Sem o sabermos, a mão direita responsabilizava-se pela esquerda do outro e assim se uniam polaridades. Algo acontecia quanto ao arquétipo do espelho e do ponto de vista da criação de uma força magnética.

No momento sagrado da roda, estas mãos unidas materializavam um momento de silencioso juramento, o de não romper o tecido que ali tecemos, de não desfazer o entrelaçado com que o adornávamos e reforçávamos.
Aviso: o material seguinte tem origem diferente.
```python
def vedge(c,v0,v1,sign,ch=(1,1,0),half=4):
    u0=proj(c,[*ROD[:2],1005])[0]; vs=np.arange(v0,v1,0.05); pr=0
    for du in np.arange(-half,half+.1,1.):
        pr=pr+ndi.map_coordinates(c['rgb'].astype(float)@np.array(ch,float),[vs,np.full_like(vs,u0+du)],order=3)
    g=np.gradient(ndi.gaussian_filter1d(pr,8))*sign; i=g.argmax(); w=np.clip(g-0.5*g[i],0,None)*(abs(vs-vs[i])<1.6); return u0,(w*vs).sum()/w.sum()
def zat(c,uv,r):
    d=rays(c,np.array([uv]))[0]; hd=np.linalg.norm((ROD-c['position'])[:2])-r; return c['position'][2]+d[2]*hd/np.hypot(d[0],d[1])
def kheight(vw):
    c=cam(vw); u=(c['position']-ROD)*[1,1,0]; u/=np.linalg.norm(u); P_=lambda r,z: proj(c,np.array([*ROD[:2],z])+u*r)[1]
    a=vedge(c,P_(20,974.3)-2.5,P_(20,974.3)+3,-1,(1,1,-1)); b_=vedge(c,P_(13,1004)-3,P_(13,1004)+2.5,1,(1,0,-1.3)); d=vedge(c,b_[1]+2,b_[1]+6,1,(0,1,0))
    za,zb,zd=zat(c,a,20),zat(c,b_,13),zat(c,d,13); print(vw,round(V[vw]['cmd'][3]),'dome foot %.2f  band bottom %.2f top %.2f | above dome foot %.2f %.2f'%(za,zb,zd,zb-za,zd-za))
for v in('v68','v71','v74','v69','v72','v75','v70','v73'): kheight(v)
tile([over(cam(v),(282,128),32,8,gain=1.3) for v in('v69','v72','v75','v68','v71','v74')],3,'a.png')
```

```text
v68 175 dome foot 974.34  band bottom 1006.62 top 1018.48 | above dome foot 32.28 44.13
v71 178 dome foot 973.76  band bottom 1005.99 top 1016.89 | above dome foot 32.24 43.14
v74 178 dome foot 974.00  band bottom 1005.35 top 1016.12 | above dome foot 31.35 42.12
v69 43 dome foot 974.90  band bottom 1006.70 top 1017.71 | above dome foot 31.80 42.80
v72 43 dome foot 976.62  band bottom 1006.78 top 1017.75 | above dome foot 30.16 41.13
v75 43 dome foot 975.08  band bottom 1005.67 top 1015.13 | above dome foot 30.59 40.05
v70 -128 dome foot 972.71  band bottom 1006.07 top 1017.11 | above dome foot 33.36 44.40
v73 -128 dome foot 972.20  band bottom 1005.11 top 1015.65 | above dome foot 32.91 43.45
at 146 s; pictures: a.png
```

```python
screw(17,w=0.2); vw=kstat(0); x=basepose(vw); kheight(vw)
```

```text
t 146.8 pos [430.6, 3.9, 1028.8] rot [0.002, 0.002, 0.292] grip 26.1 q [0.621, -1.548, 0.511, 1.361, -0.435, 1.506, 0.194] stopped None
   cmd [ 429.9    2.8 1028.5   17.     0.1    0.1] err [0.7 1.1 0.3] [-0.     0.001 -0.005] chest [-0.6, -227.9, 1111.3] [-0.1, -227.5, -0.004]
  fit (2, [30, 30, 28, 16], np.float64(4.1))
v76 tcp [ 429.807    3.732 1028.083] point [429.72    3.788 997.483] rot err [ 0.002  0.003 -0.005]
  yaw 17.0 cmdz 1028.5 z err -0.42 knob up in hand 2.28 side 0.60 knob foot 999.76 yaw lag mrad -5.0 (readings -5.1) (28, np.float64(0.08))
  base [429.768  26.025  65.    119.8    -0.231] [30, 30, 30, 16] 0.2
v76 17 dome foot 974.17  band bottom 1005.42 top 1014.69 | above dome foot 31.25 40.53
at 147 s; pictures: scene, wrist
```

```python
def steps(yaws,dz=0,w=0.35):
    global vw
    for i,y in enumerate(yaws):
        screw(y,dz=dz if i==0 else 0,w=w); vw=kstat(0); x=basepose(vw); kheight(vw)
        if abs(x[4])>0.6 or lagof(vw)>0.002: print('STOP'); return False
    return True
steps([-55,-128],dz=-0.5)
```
Era a cadeia tecida pelos braços e mãos, sustentada pelos pés vibrantes, como uma renda dentada e interiormente reforçada pelos laços do coração e do pensamento.

Formávamos um círculo fechado, uma espécie de lugar mágico e seguro, púnhamos em inconsciente evidência as polaridades, e havia uma mão que desempenhava o papel activo à semelhança da mão direita de Deus que cria, do semeador que lança a semente à terra, do arquitecto que traça o compasso.

A roda era o entrelaçamento de nós, que tanto paralisa como protege.

Mas mesmo a protecção pode, a partir de um certo momento, passar a ser limitativa.

Assim, a aprendizagem que, pequenos arquitectos ali esboçámos para o futuro, foram laços criados que deverão ser inclusivos, flexíveis e securizantes, não no sentido de cortar o risco e a liberdade do voo de cada um, mas de lhe permitir voar com maior segurança e apoio, criando sob ele uma rede para que, se cair, não se magoe a ponto de não querer voltar a tentar.

Crianças de mãos dadas são o tecido dessa fina rede, flexível mas forte, suporte mas não prisão. Embora o perigo espreite, por causa da cadeia, por causa dos nós. A cadeia tanto segura como prende, os nós tanto firmam como embaraçam.

É um dos símbolos mais ambivalentes, se é que esta ambivalência não é, afinal, a natureza de todos os símbolos e arquétipos, porque é ela mesma que abre a porta à dimensão universal, intemporal e infinita do símbolo.

É o arquétipo do tecido, dos nós como fazendo parte da estrutura do inconsciente. É o desentrelaçar do tecido enrolado do labirinto, é o cérebro enrolado e misterioso, iluminado pelo sol e tornado coração, fluido, reflector e quente, corda em que os laços são amor, são laços soltos, não estrangulam, deixam passar o ar e respiram.

A aprendizagem da liberdade.

A roda é também a aprendizagem da egrégora, a humanidade enquanto teia leve, solta, flexível e aérea, aberta aos vivos e aos mortos, ao passado, ao presente e ao futuro, aos amigos mas também aos que pensamos odiar (a grande ilusão) mas também a todos os desconhecidos e a todos os seres em toda a parte onde o menino futuro se encontrar.

O encontro com a mão do outro é o precioso encontro com o espelho táctil da pele, na sua textura, temperatura, aspereza, macieza ou rugosidade, o seu grau de secura ou humidade, é a lembrança da nossa própria secura ou humidade. E humanidade. Lembra-te, ó menino grande que vieste da pedra e ainda que sejas hoje carne e linfa, não deves confundir teus dedos, teus vestígios das antigas asas de pássaro, com as ainda relutantes asas de anjo. Em teus dedos fechados, abertos ou entreabertos desenha, por enquanto, a esquadro, a mão do outro, e devagarinho construirás tuas asas, para que o movimento da tua passagem deixe uma brisa semelhante ao respirar de um anjo, mas que ao olharem-te te reconheçam como igual e te reconheças tu na dramática humanidade dos anjos que ainda não somos.

A dança de roda simboliza na perfeição os mais puros ideais de solidariedade, porque é no sentido fraterno de que todos, na sua inalienável diferença, são iguais nos direitos, que reside o supremo ideal da liberdade de todos e de cada um que está, no fundo, a grande meta.

A roda dos meninos e meninas que fomos é a serpente viva a proteger o ovo cósmico de onde todos viemos, onde todos ainda estamos e para onde todos vamos no mesmo imenso e invisível movimento.